「げっ。風邪引いた……。今日の授業、休まなきゃな。」
私は寮の部屋から担任に電話をかけた。
「1時間目、先生の授業なのにな……。」
︙
1時間目。
『おいっ。あいつ、どうした?休みか?』
“えっ?あ〜、はい。風邪引いたらしいです。

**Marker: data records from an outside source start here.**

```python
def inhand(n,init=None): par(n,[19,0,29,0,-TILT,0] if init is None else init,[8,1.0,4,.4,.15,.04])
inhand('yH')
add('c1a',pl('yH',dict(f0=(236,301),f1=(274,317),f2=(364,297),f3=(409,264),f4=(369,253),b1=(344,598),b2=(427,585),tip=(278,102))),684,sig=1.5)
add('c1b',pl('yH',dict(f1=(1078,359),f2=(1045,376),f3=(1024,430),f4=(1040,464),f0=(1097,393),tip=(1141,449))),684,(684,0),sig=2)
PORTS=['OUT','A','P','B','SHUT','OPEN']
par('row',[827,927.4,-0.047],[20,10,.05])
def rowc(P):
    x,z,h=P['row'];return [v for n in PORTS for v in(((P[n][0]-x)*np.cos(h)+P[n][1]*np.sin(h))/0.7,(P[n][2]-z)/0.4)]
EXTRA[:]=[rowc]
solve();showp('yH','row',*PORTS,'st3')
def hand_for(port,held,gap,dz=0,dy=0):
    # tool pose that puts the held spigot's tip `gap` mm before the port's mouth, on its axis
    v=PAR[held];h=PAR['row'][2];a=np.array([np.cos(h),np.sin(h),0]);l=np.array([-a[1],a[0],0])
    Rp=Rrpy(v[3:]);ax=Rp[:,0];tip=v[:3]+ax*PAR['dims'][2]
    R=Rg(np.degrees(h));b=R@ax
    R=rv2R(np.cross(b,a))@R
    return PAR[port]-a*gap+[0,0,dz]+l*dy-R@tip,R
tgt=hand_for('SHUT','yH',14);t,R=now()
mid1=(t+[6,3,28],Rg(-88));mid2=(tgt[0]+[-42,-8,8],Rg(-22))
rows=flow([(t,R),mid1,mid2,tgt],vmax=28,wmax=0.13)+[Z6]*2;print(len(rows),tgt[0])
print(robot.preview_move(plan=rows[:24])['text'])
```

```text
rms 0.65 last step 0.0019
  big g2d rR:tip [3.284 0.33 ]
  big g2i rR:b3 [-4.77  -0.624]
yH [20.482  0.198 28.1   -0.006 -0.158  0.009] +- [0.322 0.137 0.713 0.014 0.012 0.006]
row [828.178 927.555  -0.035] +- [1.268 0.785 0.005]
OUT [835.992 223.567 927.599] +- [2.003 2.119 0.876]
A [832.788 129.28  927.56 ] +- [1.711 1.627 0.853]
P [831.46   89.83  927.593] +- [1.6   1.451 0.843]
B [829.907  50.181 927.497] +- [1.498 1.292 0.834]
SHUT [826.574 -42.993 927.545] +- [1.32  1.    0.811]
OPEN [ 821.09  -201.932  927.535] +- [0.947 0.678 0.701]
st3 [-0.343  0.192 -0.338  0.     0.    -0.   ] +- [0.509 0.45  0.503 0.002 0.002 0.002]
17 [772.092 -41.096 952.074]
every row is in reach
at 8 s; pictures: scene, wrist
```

”
ある生徒がそう答える。
『そうか……。欠席はひとりか? 授業を始める。』
︙
︙
放課後。
「暇だなぁ〜。ラジオ体操でもしようかな〜。」
そう考えているときだった。
コンコン。
ノック音が2回聞こえた。
「はぁぁぁ〜い!!」
返事をすると扉が開いた。
『何だ。元気じゃないか。心配して損したぞ。』
「えぇ〜。心配してくれたんだね、先生。」
手にはホットミルクの入ったカップが2つとチョコレートの乗ったお盆を持っている。
『見舞い持ってきた。』
そう言いながら、持っていたお盆を数センチ上にあげる。
先生からの“心配”が少し嬉しかった。
「ありがと、先生。暇じゃなくなったよ!(笑)」
先生はチョコレートをホットミルクの中に入れ、
魔法を使ってスプーンでかき混ぜる。
「先生の魔法は便利だね。」
『便利だけじゃないさ。』
そう言いながら、ホットチョコレートミルクになったカップを差し出す。
そして、“ニヤリ”ではない本当の顔で少し笑った。
「先生にはその顔が似合ってるわ。その顔が一番ね。」
先生は照れくさそうに笑い、ホットチョコレートミルクを一口飲んだ。